Zoals aangegeven, moet er dan van meer sprake zijn dan een uit de hand gelopen echtelijke ruzie. Ter illustratie van een situatie op grond waarvan de alimentatieverplichting is komen te vervallen verwijs ik naar een recente uitspraak van het Gerechtshof Arnhem-Leeuwarden
In de betreffende zaak is het huwelijk van partijen ontbonden in 2015. Het verzoek van de vrouw tot vaststelling van partneralimentatie is door de Rechtbank afgewezen. In de betreffende kwestie had er meer gespeeld dan een gemiddelde echtelijke ruzie. In een strafrechtelijke procedure is de vrouw veroordeeld omdat zij, in de periode voorafgaand aan de echtscheidingsprocedure, opzettelijk en met voorbedachten rade haar echtgenoot zwaar lichamelijk letsel had toegebracht. Zij had hem in zijn slaap geïnjecteerd met insuline. Zij zou dat hebben gedaan als gevolg van haar fysieke en mentale gesteldheid (een persoonlijkheidsstoornis) in combinatie met de buitenechtelijke relatie die de man zou hebben gehad. De man heeft als gevolg hiervan drie weken in het ziekenhuis gelegen.
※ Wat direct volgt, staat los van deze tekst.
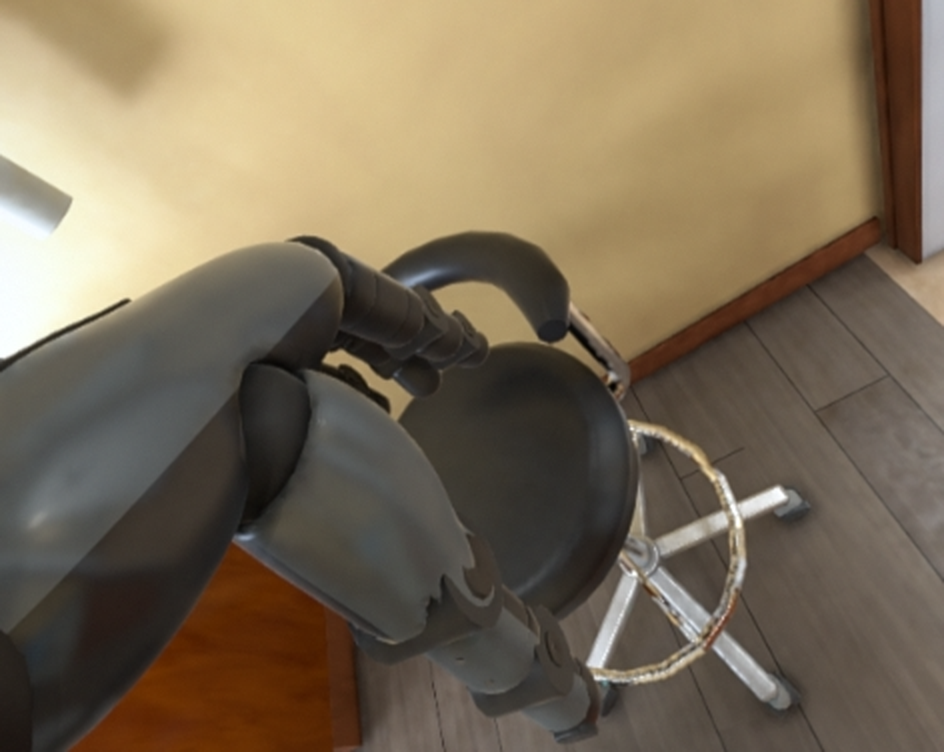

Het Gerechtshof vond deze gedragingen van de vrouw dusdanig erg dat van de man in redelijkheid niet kan worden gevergd dat hij bijdraagt in de kosten van het levensonderhoud van de vrouw. De lotsverbondenheid, de basis voor het betalen van een onderhoudsverplichting na de echtscheiding, is door de gedragingen van de vrouw komen te vervallen.